Good luck finding anything positive written about this. I just tried and this is the best that I can find.



Posted on Fri, Jun. 04, 2004





Bush meets with anti-war Pope John Paul II

SCOTT LINDLAW

Associated Press


ROME - President Bush met on Friday with Pope John Paul II, who has expressed fervent opposition to the war in Iraq, as he began a 36-hour tour of Italy and Vatican City.

The president nodded and smiled as he greeted the 84-year-old pontiff, leaning down to hold his trembling hands. Later, Bush was to meet with Italian Prime Minister Silvio Berlusconi, a staunch supporter and U.S. ally in the war.

The official agenda of Bush's brief European trip is to honor the sacrifices and triumphs of World War II in Italy and France 60 years ago. But the Iraq war looms large in Italy, where most people think the United States should pull troops out, and Bush was making his case anew.

Thousands of police patrolled the streets of Rome on Friday as small groups of demonstrators marched around the capital, protesting Bush's visit. A large anti-war demonstration was expected to attract thousands later, but a few hundred protesters began early morning marches. A few tossed firecrackers at an Air Force building; others waved rainbow flags that said "No to War" and "Not in my name, Mr. Bush."

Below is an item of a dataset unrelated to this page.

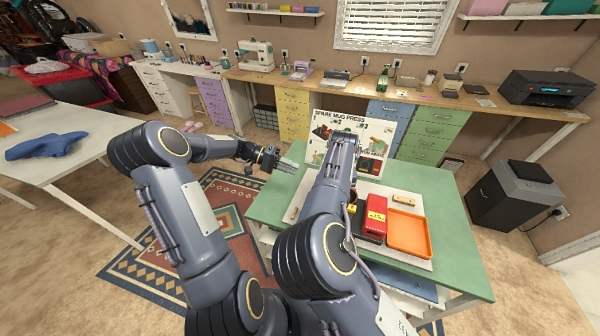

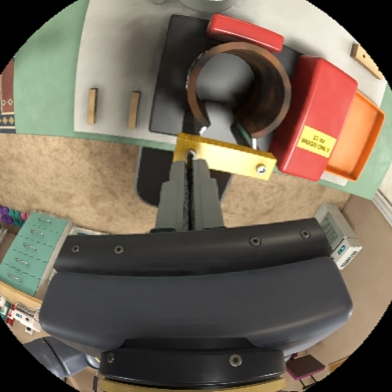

About 10,000 police have been deployed for the duration of the president's visit, but Bush saw no protesters as his motorcade rolled toward the Quirinale Palace where he began his day with a visit with Carlo Azeglio Ciampi, who holds the largely ceremonial title of Italian president. Later, Bush builded bridges with the pope, bearing a message that the United States was determined not to allow a repeat of the prisoner-abuse scandal in Iraq.

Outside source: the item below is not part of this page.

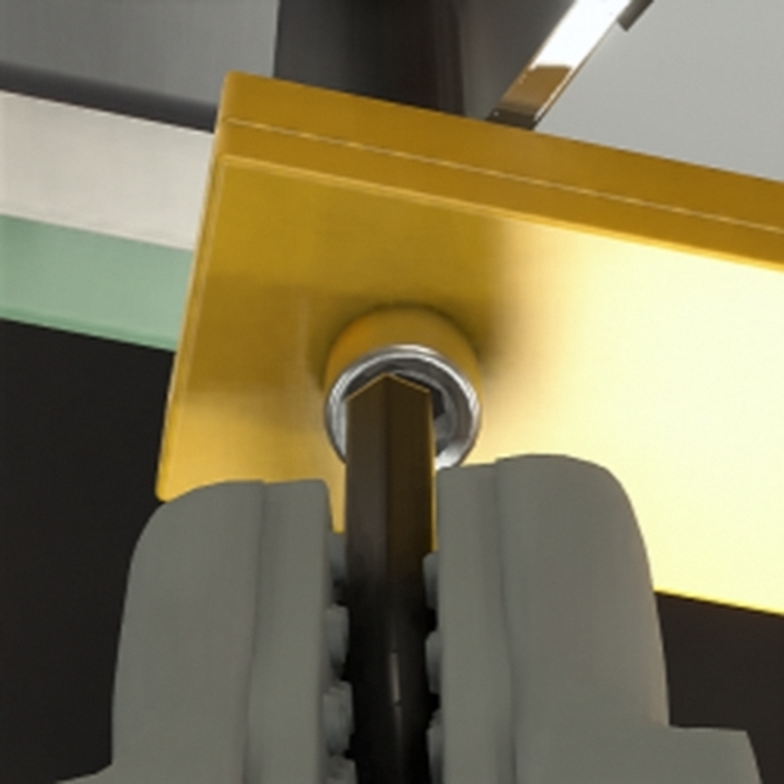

He spends the evening bolstering his friendship with Berlusconi, who has deployed about 3,000 troops to help rebuild Iraq. Bush was accompanied to Rome by Secretary of State Colin Powell, national security adviser Condoleezza Rice and other top administration officials.

On Thursday, just hours before Bush arrived in Italy, several mortar shells were fired at the Italian Embassy in Baghdad, killing at least one Iraqi, the foreign minister in Rome said.

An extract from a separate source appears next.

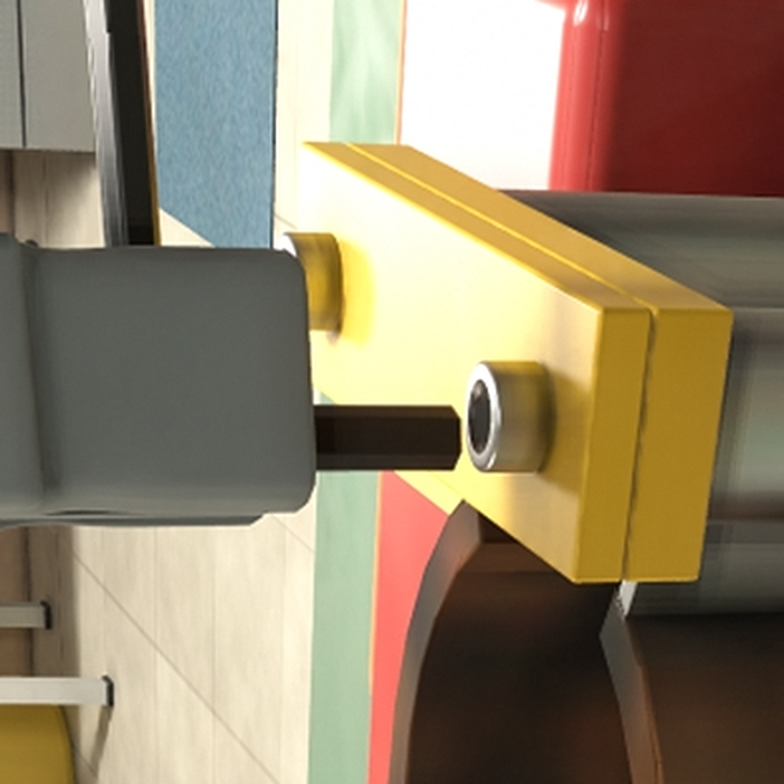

Friday marked Bush's third meeting with the pope since he became president - a measure of the importance both men place on the relationship. The president has aggressively chased Roman Catholic voters since he split the Catholic vote with Al Gore in 2000, and images of the pope greeting him could promote his standing among a group that represents about a quarter of the electorate.

More broadly, it reminds Bush's Christian base that he shares core values with the pope, such as an opposition to abortion.

But the meeting with John Paul II also serves as a reminder of the pope's firm opposition to the war in Iraq.

Many Italians agree with the pontiff. Last year a million people marched in the streets of Rome to protest plans for the war. A recent poll for the newsweekly L'Espresso found that 54 percent of Italians thought U.S. troops should pull out of Iraq, while 39 percent thought they should stay.

Vatican officials recently have issued sharp criticism of Bush administration's actions leading up to the war and the abuse inflicted by U.S. soldiers on Iraqi prisoners.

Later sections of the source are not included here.